Photo: © Chris Mottalini
Nepal Asatthawasi stands amid the rubble of Paul Rudolph’s Michaels House in Westport, Connecticut.

Wagner and the foundation recovered, but today the organization faces a new crisis as Rudolph’s buildings are endangered by a storm of real estate pressure and Rudolph’s association with the misunderstood and underappreciated Brutalist movement. The list of threatened or demolished structures includes a 1972 house commissioned by Dr. and Mrs. Louis Michaels in Westport, Connecticut, that came down in January. The current owners of Rudolph’s Cerrito residence in Watch Hill, Rhode Island, were making plans to tear down that property until, earlier this month, a pair of New Yorkers stepped in with an offer to move it to the Catskills.

Sarasota, Florida, where Rudolph was a leader of the city’s namesake school of Modernist architecture, is the most active battleground for his legacy. The grassroots group Save Riverview, working with the National Trust for Historic Preservation, recently won a stay of execution for Riverview High School, which the county wanted to demolish; they have until March 2008 to raise $20 million for an alternative scheme to move forward. Also in Sarasota, Joe King, AIA, a published Rudolph expert, recently applied to demolish the Twitchell House after deciding it financially imprudent to restore the 1941-vintage residence. In addition to needing repairs after a fire and flooding, the structure sits just 25 feet from the Gulf of Mexico, making it a candidate for repeat damage. King has tentatively worked out a deal to rebuild the house elsewhere.
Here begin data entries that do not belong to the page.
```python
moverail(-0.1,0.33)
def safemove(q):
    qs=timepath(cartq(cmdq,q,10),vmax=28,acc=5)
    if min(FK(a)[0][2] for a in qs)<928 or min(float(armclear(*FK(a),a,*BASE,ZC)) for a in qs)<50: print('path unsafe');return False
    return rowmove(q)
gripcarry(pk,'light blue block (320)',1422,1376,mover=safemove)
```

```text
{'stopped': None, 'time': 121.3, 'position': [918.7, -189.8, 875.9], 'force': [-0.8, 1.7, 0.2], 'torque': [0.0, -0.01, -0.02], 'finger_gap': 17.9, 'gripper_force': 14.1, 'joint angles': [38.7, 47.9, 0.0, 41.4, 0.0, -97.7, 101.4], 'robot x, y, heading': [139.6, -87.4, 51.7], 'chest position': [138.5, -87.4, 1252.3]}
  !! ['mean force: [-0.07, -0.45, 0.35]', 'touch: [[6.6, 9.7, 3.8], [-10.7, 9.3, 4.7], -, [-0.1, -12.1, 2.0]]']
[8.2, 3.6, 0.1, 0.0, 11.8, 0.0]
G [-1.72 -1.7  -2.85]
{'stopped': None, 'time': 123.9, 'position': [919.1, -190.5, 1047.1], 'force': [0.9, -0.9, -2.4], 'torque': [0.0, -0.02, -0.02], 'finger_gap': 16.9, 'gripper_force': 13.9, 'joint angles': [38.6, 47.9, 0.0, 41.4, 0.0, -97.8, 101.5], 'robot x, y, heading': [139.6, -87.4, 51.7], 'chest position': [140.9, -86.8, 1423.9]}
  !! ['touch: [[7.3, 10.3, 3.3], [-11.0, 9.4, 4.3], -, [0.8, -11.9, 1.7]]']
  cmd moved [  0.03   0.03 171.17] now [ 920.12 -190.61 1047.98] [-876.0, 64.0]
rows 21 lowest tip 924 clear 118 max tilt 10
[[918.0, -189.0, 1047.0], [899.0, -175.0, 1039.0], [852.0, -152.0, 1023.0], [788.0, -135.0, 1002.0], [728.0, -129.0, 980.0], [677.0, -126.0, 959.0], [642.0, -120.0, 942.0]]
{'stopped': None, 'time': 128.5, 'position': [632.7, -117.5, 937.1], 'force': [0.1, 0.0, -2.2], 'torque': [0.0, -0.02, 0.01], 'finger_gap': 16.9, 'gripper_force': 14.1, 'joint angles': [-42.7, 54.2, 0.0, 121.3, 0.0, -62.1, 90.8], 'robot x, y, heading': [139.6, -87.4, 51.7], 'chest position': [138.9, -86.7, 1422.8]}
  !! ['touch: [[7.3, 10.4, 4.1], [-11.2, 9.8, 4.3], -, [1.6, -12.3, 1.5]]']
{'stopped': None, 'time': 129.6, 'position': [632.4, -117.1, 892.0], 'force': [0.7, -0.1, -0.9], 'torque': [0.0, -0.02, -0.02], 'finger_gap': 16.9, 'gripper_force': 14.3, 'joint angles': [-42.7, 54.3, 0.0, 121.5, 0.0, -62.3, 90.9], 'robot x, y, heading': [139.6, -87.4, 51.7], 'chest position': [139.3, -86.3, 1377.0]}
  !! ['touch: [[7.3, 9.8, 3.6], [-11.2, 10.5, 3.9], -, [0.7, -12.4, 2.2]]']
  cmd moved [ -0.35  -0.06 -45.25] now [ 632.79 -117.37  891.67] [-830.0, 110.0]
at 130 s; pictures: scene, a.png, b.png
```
The Paul Rudolph Foundation is following new plans to fight these threats, thanks to Nepal Asatthawasi, who was named coordinator of the organization last October. The 26-year-old understands that some observers will do a double-take at her age, but she wants to use her generation’s savvy to build excitement about Rudolph’s work. “I’m perhaps more open to technological intervention,” she says, and discusses transforming the foundation’s Web site into a dynamic networking site that offers “news of teardowns and rumors of a teardown, not just of Rudolph buildings but his whole generation’s.”

Asatthawasi’s expanded vision for the foundation includes educational efforts founded on wiki culture as well as elbow grease. She is currently documenting Rudolph’s houses and will make this archive available online; a film is also in the works. To help boost the foundation’s meager revenue, Asatthawasi is inviting more members to join its board—and telling candidates that fund-raising will be a responsibility of membership. Although it won’t increase revenue, she also plans to get Rudolph homeowners “involved in an exclusive network. And hopefully they’ll appreciate it enough to pass on those values, and perhaps not be so quick to pass on the property to a less sensitive buyer.” She is introducing sellers to interested buyers, or encouraging them to use auction houses instead of local property brokers.

Asatthawasi admits that the foundation is unable to purchase properties outright, but she compares her job to leading a high-tech startup company and suggests that the foundation’s online endeavors could help reignite the field of preservation. “I haven’t seen any kind of widespread effort to do something vital in this realm,” she notes.